– Постой, постой. Значит, для тебя эта газета завтрашняя, а для всех других - обыкновенная, сегодняшняя?
– И для тебя она завтрашняя, - сказала Катя.
– И для меня. Хорошо. А для других?
– А для других она сегодняшняя.
– А часто встречаются люди, для которых она завтрашняя?
– Не очень.
– Ну а все же?
– Ты первый, - она улыбнулась и сморщила носик. - Я сразу подумала, что ты увидишь ее.
Пора было закрывать киоск. Катя переобулась в валенки, потушила свет и закрыла киоск. Нам повезло, и через минуту мы остановили такси. Гулять по улице в такой мороз было невозможно, особенно для меня. Я пригласил ее к своему институтскому товарищу, и она согласилась.
Мой товарищ жил в двухкомнатной квартире. Его жена только что пришла с работы и сразу же начала жарить картошку. Трое ребятишек, от шести до девяти лет, затеяли с нами беседу о Томе Сойере…
Часов в одиннадцать мы ушли.
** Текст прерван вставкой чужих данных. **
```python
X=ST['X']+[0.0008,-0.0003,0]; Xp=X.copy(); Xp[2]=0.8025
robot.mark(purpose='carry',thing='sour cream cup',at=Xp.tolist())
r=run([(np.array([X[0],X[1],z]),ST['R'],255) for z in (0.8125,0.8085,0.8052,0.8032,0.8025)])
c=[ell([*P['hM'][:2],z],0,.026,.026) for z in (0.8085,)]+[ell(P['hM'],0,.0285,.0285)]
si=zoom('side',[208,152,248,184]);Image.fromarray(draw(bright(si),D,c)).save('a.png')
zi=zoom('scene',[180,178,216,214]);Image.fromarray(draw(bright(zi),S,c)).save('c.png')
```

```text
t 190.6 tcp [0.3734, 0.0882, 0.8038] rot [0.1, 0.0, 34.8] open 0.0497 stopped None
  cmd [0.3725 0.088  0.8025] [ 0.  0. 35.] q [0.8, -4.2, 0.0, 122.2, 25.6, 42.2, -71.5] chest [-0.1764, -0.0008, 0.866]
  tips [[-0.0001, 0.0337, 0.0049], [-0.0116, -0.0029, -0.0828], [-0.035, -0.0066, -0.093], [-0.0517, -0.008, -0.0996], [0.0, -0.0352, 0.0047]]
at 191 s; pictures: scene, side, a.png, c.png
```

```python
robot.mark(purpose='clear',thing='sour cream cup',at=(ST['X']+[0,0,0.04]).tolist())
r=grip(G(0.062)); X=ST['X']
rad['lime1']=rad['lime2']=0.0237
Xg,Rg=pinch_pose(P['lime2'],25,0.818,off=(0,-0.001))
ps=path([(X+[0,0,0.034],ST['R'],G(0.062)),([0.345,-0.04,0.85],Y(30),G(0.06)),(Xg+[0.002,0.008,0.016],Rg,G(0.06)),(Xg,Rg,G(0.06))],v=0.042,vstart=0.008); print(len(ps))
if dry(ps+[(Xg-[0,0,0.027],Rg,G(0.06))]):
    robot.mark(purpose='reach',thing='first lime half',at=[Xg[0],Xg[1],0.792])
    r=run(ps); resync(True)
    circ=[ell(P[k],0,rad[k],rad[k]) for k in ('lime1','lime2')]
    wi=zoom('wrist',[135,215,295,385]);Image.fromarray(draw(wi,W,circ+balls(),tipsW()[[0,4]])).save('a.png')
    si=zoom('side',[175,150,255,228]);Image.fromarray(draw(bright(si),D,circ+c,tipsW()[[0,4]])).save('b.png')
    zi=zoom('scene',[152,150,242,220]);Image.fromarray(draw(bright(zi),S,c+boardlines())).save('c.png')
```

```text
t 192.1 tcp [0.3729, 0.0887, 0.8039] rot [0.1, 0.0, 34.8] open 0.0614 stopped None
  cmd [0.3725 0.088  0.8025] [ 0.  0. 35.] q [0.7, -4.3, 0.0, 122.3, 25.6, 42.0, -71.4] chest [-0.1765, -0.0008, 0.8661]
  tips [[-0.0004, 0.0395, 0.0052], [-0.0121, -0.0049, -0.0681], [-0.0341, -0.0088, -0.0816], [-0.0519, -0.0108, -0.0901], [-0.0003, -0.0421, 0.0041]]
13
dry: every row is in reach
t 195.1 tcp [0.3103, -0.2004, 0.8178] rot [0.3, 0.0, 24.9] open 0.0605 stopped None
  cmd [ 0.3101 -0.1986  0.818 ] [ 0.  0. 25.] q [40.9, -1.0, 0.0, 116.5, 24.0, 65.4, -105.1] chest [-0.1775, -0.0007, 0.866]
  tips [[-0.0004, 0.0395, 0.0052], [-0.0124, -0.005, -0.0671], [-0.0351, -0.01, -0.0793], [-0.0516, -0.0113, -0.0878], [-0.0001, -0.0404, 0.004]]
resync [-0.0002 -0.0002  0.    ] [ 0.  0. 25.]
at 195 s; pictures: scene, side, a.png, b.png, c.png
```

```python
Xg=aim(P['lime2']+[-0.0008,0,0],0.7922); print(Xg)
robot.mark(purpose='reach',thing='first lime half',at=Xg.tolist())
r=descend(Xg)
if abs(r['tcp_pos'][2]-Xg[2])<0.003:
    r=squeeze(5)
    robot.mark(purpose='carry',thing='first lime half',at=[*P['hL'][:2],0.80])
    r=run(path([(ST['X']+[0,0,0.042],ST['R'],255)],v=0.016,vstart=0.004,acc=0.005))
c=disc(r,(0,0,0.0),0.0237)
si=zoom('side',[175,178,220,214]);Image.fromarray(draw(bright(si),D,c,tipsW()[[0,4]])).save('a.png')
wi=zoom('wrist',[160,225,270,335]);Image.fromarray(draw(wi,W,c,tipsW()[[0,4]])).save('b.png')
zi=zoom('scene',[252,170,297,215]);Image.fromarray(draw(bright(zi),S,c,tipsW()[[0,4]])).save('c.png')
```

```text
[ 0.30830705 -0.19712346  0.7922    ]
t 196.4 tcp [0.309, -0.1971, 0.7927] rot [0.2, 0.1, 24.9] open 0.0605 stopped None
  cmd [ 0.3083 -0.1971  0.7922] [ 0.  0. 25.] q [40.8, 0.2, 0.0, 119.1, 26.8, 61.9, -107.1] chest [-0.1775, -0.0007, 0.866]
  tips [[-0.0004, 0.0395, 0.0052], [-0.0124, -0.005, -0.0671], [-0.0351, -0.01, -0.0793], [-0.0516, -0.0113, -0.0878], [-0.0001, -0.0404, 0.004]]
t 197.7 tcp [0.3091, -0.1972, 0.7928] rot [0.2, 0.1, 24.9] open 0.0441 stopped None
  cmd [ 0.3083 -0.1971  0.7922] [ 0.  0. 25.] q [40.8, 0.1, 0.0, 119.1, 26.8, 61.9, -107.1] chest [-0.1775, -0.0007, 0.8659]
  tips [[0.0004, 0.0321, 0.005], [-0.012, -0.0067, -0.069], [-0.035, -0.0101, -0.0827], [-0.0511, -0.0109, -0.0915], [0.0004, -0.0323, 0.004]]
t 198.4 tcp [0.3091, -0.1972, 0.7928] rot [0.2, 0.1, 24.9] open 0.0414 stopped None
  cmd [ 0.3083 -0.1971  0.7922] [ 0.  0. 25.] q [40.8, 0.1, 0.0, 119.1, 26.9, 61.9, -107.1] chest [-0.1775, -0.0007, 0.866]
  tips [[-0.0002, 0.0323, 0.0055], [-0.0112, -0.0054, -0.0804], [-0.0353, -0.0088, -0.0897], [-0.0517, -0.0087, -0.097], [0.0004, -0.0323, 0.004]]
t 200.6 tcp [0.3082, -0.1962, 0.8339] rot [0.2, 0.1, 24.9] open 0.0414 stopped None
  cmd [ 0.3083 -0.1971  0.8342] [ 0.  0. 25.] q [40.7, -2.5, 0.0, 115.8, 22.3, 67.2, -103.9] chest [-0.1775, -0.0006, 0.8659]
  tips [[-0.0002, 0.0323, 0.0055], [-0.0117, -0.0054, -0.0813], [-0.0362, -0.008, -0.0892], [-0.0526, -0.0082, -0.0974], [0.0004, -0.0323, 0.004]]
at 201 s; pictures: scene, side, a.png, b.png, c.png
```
Я проводил Катю до общежития и даже зашел в коридор. Мы проговорили еще с час, но я уже не приглашал ее с собой в экспедицию. Я и сам бы с радостью согласился продавать завтрашние газеты.
Мне всегда все хотелось узнать до конца, и я спросил Катю:
– Ну а какой же все-таки смысл в этих завтрашних газетах, если этого никто не знает?
– Я-то знаю, - ответила она.
– Но ты все равно ничего не можешь сделать!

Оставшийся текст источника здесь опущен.